The shrapnel had penetrated deep into his chest, causing massive injuries.

The wound in the heart bled, eventually forcing the heart to give up.

The surgeons opened up his chest, drained it, stitched the wounded heart, sealed the child back up and left his fate to the gods.

Had he been an adult he would have had a two to 16 per cent chance of recovery.

There is no documented occurrence of the operation being carried out on a child. Within five days Hassan was up and walking. Two weeks later he was playing football.

It's not just military personnel that work in the hospital.

Michelle McLaughlin is a UK civilian working for the Defence Medical Welfare Service.

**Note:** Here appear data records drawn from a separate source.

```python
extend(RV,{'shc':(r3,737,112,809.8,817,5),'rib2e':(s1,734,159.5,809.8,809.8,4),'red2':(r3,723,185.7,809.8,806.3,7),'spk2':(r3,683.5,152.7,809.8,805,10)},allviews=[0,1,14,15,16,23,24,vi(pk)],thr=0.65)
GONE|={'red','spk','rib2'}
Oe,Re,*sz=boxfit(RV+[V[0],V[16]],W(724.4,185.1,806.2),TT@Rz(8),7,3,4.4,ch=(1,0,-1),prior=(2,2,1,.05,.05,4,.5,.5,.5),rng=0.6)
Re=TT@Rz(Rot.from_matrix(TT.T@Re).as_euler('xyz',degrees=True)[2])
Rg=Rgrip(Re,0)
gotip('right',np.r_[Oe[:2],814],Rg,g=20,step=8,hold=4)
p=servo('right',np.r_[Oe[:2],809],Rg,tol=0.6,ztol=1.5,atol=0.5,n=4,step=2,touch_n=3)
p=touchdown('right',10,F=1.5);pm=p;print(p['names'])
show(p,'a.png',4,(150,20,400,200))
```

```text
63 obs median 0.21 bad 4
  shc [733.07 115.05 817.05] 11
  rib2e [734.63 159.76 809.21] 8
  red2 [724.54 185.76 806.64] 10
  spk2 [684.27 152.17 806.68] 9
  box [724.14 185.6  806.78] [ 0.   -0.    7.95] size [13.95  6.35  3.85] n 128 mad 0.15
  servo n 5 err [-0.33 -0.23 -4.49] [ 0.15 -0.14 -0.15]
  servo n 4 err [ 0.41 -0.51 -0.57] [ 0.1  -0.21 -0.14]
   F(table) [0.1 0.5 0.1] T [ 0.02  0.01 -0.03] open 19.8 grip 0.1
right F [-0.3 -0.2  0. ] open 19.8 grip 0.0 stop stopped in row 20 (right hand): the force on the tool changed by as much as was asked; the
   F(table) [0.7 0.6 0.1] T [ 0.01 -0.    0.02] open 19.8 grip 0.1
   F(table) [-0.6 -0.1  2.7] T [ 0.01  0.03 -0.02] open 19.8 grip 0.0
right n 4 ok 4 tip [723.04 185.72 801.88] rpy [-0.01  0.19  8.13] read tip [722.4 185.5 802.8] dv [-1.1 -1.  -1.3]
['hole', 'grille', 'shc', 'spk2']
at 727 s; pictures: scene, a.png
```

The DMWS provides emotional and practical welfare care for military patients, working in MoD hospitals in the UK and UK medical facilities in Germany and Cyprus, as well as the operational theatres of Iraq and Afghanistan.

She relishes the chance of being out there not just to help hospital cases but also any soldiers who need to talk to someone.

"There's not much to laugh about here," she says.

"But if I can help make just one person smile I feel I've done some good during the day."

Next door to the massive tent a large new concrete hospital is being built, set to open in October.

When I first saw it, I was gladdened.

I saw it instinctively as part of a legacy that the British will bequeath to the Afghan people. I was wrong. It means no such thing. I came to understand it for what it really is: a sign that this war is going to go on for a long, long time.